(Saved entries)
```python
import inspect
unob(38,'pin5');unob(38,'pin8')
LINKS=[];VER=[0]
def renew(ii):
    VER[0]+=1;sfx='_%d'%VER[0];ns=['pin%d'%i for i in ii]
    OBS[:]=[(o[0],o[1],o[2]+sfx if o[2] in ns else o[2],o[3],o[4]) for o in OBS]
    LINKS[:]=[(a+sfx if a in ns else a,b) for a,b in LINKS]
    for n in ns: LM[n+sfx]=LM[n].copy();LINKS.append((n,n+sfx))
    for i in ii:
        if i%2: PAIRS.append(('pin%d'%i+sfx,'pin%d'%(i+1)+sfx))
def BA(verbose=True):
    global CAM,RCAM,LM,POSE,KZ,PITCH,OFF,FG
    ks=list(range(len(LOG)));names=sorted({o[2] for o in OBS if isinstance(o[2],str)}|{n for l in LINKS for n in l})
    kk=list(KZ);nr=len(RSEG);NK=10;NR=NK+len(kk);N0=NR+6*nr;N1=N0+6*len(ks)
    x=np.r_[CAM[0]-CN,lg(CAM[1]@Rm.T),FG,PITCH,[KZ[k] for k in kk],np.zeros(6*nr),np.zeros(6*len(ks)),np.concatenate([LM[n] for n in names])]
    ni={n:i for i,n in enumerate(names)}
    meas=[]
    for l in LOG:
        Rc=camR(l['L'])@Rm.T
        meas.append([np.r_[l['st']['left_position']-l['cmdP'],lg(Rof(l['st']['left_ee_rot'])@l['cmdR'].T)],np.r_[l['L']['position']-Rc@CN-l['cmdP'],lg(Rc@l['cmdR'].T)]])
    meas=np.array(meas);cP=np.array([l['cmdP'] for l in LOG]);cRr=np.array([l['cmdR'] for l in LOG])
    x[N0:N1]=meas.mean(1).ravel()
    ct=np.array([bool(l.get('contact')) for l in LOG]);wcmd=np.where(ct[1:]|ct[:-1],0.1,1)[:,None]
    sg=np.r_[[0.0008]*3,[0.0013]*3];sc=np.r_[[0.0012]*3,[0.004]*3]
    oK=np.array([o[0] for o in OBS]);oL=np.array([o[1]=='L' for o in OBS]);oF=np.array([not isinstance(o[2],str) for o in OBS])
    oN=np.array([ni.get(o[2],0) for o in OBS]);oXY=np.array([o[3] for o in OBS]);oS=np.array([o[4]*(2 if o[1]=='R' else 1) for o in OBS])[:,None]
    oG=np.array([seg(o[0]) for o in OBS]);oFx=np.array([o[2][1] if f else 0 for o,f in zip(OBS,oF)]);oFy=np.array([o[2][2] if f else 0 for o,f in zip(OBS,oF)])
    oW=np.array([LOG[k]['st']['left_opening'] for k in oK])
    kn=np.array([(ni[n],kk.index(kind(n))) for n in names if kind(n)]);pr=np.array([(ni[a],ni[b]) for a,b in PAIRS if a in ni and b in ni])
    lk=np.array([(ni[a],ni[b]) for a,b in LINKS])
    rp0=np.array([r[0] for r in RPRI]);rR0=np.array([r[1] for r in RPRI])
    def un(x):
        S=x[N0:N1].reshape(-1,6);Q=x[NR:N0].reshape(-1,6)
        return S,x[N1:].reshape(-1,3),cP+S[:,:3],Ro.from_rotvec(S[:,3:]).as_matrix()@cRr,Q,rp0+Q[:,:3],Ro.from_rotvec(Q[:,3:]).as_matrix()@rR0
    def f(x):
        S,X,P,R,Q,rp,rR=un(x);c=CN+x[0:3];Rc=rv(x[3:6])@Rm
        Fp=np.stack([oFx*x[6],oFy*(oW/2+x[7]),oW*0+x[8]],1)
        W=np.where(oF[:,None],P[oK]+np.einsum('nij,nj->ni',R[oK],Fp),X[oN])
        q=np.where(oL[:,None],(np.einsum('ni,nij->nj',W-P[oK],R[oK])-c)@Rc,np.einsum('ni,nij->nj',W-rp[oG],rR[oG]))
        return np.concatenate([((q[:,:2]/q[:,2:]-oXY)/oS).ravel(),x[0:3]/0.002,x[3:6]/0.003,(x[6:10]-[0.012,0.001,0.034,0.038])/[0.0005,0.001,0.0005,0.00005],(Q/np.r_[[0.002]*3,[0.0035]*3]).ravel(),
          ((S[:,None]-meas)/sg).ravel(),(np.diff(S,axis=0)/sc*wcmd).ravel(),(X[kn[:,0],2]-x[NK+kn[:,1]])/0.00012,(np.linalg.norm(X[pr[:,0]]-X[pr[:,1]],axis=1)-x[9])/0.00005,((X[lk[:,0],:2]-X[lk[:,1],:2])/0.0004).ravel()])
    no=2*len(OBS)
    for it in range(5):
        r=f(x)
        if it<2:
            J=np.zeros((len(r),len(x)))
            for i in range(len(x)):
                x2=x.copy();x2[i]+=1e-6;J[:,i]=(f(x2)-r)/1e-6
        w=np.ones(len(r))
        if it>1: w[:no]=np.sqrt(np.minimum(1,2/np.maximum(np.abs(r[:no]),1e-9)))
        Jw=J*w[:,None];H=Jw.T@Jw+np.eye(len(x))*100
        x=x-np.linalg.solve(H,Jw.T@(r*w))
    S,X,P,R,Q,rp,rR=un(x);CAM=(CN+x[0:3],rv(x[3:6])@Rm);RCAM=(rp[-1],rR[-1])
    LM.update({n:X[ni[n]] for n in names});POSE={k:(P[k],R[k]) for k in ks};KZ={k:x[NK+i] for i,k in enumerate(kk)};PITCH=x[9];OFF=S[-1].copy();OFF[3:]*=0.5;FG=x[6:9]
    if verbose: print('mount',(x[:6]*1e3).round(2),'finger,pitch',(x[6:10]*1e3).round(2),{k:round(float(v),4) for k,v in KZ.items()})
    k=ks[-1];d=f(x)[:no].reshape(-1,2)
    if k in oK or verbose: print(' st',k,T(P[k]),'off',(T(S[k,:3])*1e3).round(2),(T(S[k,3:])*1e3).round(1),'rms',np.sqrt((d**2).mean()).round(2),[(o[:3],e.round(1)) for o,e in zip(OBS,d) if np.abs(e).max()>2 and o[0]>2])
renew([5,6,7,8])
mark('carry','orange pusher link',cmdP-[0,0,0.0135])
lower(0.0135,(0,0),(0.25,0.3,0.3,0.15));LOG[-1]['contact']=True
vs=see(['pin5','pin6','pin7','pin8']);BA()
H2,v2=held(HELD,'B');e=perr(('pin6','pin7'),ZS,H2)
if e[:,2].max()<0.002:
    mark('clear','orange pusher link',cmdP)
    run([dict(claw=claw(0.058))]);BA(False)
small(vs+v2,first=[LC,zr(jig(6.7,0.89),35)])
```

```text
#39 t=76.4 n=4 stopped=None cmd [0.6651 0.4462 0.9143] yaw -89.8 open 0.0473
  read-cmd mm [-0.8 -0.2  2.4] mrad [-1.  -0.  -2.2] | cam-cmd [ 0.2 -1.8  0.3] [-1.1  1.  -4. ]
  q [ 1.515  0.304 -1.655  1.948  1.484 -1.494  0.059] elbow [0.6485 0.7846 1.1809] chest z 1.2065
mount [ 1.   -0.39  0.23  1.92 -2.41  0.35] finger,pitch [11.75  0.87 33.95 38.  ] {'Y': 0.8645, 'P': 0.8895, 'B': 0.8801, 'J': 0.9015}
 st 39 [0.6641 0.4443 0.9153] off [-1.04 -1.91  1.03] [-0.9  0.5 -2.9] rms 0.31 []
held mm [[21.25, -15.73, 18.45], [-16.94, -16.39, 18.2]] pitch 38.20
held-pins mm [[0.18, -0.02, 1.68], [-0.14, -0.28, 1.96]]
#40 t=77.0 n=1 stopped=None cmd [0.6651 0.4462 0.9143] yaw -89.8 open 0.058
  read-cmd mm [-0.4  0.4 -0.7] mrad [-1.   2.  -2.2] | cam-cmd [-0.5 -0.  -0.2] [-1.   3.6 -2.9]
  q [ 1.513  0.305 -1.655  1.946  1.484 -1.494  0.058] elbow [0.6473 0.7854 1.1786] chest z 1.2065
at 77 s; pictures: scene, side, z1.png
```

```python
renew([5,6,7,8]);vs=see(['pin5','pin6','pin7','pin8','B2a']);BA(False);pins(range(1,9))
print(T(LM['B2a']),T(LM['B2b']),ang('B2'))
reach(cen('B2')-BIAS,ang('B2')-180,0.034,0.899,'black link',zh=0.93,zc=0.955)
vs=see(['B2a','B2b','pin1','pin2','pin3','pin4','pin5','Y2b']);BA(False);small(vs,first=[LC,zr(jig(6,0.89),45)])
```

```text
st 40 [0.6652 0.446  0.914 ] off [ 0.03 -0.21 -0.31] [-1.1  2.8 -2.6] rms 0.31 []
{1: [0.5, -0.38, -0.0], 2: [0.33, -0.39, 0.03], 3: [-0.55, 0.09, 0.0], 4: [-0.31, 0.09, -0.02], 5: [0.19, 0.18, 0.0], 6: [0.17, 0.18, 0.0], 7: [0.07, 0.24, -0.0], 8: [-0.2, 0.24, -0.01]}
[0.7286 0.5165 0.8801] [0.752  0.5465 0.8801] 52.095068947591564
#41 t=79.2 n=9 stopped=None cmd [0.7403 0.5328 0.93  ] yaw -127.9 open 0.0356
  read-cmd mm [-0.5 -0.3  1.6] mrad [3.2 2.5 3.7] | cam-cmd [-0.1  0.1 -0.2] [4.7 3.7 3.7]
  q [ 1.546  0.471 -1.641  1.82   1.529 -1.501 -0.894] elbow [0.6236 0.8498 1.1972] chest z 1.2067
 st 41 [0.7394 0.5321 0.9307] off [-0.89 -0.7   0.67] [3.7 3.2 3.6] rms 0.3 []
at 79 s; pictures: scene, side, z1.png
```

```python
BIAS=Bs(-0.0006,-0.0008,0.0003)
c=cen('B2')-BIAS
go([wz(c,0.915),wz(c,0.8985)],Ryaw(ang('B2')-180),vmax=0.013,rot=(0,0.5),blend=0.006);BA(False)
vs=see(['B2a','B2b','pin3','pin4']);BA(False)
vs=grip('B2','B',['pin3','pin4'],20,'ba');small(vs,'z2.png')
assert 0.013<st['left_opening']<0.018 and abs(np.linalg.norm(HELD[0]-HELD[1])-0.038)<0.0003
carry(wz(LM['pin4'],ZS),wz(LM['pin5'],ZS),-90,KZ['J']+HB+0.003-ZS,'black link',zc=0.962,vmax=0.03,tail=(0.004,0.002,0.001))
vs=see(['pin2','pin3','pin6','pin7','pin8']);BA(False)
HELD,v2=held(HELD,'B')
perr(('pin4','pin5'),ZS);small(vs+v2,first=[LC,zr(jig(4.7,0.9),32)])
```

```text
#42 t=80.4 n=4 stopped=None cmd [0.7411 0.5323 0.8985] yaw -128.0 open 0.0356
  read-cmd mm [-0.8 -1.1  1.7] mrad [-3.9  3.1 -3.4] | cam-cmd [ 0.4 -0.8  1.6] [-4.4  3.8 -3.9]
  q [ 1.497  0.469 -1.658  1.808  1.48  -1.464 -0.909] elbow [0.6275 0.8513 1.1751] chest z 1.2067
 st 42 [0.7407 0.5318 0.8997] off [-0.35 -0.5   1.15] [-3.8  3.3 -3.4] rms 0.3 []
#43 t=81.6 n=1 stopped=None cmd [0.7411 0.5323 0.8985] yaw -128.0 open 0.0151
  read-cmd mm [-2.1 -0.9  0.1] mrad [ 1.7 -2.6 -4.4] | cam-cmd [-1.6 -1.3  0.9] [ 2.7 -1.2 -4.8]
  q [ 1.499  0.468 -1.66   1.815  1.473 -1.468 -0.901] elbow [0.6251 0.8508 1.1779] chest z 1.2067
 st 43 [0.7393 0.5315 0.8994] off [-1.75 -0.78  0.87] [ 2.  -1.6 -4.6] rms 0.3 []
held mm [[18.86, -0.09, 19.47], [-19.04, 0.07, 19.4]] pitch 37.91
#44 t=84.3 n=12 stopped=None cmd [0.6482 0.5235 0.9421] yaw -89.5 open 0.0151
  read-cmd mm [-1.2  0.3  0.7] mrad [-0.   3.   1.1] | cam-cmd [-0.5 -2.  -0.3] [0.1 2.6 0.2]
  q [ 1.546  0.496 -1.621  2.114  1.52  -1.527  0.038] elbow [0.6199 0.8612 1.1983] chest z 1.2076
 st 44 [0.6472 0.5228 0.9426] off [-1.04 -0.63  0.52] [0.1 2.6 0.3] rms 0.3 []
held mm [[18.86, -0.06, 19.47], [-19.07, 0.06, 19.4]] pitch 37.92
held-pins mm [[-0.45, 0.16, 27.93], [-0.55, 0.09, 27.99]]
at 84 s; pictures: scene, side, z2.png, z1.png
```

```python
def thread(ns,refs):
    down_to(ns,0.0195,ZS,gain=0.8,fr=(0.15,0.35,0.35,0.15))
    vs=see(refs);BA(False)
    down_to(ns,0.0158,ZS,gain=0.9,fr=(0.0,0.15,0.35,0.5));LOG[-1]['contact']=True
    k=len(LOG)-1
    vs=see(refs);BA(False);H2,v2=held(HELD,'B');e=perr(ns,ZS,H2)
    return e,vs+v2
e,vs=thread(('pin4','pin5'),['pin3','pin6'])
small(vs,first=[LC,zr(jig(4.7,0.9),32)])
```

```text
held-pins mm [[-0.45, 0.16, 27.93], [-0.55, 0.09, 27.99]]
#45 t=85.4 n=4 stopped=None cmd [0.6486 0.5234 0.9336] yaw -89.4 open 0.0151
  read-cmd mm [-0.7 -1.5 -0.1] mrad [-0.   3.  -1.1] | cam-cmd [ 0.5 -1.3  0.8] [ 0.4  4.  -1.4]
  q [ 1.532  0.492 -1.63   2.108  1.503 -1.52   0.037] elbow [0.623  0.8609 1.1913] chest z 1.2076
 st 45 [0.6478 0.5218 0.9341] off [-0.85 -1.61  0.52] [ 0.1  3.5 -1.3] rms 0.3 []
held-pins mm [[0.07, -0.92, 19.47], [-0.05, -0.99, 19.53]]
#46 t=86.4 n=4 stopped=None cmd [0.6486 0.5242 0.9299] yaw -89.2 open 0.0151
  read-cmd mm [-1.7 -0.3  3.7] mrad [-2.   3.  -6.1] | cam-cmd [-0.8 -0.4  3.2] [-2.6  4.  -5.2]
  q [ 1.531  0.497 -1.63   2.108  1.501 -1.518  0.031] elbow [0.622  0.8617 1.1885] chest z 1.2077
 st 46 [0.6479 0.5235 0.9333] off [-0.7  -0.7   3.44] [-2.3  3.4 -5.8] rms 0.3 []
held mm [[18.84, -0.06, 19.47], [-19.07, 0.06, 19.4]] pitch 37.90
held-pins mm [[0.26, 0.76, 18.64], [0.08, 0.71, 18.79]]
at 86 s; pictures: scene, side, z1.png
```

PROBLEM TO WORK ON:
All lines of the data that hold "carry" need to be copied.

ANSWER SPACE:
mark('carry','orange pusher link',cmdP-[0,0,0.0135])
carry(wz(LM['pin4'],ZS),wz(LM['pin5'],ZS),-90,KZ['J']+HB+0.003-ZS,'black link',zc=0.962,vmax=0.03,tail=(0.004,0.002,0.001))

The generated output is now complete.